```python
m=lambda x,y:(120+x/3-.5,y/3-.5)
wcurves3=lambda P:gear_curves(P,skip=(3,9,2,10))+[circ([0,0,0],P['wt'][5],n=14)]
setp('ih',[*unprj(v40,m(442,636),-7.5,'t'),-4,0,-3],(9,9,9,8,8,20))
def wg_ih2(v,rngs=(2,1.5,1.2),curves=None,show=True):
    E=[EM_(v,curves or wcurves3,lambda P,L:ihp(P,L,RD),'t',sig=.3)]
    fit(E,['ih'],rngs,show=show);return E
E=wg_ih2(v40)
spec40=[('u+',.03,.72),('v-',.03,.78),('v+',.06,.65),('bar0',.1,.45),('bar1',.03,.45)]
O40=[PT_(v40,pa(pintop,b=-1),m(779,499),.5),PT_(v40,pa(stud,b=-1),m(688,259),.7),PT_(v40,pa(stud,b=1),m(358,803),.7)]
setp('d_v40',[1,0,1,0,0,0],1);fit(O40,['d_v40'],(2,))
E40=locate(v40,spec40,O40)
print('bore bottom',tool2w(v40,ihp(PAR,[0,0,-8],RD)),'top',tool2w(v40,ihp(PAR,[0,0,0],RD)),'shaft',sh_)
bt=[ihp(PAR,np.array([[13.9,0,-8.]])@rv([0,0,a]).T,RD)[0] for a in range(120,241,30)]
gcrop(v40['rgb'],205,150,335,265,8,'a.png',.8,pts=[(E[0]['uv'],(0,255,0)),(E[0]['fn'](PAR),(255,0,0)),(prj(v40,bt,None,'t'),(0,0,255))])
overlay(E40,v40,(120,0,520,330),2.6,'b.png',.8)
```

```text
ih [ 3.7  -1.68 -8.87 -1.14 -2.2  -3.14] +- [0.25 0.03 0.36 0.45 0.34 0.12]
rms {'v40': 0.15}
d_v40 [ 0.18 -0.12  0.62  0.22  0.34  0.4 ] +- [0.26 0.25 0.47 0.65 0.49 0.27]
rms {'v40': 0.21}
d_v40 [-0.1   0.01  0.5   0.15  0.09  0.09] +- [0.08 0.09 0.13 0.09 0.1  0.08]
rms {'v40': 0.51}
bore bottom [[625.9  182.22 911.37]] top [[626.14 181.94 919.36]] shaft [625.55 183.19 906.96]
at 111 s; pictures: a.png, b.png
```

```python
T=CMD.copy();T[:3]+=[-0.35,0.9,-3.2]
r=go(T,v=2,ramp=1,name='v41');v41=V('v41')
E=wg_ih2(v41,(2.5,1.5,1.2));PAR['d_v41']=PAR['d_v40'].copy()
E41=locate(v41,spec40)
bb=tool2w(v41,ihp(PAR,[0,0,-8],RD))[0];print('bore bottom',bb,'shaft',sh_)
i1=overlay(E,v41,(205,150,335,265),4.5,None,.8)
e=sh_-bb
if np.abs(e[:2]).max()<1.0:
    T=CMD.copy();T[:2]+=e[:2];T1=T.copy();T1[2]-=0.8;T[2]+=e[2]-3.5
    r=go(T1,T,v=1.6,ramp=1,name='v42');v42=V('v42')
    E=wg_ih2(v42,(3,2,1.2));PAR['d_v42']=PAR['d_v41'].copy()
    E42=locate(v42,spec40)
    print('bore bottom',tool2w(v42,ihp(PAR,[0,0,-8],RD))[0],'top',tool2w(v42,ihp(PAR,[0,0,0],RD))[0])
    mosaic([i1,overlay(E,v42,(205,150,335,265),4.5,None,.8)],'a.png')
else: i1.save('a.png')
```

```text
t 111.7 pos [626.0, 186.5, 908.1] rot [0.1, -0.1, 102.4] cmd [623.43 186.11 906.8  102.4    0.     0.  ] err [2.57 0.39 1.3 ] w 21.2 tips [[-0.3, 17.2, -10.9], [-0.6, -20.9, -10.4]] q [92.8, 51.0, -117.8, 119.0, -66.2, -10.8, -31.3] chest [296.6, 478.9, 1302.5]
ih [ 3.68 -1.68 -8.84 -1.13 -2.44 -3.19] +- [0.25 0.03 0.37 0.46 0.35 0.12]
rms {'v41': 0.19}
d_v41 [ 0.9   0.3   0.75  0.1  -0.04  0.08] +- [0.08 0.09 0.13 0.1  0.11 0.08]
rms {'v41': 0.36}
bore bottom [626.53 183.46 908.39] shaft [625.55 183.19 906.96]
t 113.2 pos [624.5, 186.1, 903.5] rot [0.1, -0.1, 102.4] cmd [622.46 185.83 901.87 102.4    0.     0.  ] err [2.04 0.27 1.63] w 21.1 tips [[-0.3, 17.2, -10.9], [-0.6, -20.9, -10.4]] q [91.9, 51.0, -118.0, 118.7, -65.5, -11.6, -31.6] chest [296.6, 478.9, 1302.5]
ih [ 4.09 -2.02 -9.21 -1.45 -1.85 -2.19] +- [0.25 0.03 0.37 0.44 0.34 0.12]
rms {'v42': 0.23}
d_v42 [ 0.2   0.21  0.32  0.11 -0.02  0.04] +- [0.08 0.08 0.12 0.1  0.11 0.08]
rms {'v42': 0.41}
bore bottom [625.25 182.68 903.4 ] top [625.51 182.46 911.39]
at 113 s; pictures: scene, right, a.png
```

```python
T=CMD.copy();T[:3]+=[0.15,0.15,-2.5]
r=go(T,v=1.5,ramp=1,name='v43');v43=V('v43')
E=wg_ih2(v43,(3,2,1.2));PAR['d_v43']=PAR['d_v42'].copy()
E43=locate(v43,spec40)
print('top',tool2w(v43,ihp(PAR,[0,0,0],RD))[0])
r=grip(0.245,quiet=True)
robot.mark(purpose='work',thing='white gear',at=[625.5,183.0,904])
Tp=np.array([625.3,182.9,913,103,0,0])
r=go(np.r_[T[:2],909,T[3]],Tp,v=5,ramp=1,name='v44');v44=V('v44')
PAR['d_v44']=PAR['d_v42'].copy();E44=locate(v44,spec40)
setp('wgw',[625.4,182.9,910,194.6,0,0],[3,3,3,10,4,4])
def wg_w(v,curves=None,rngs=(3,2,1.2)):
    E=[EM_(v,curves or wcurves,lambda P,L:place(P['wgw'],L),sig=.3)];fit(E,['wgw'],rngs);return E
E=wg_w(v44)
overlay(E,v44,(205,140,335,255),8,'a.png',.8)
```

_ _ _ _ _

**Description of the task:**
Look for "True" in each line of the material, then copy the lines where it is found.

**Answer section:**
def wg_ih2(v,rngs=(2,1.5,1.2),curves=None,show=True):
r=grip(0.245,quiet=True)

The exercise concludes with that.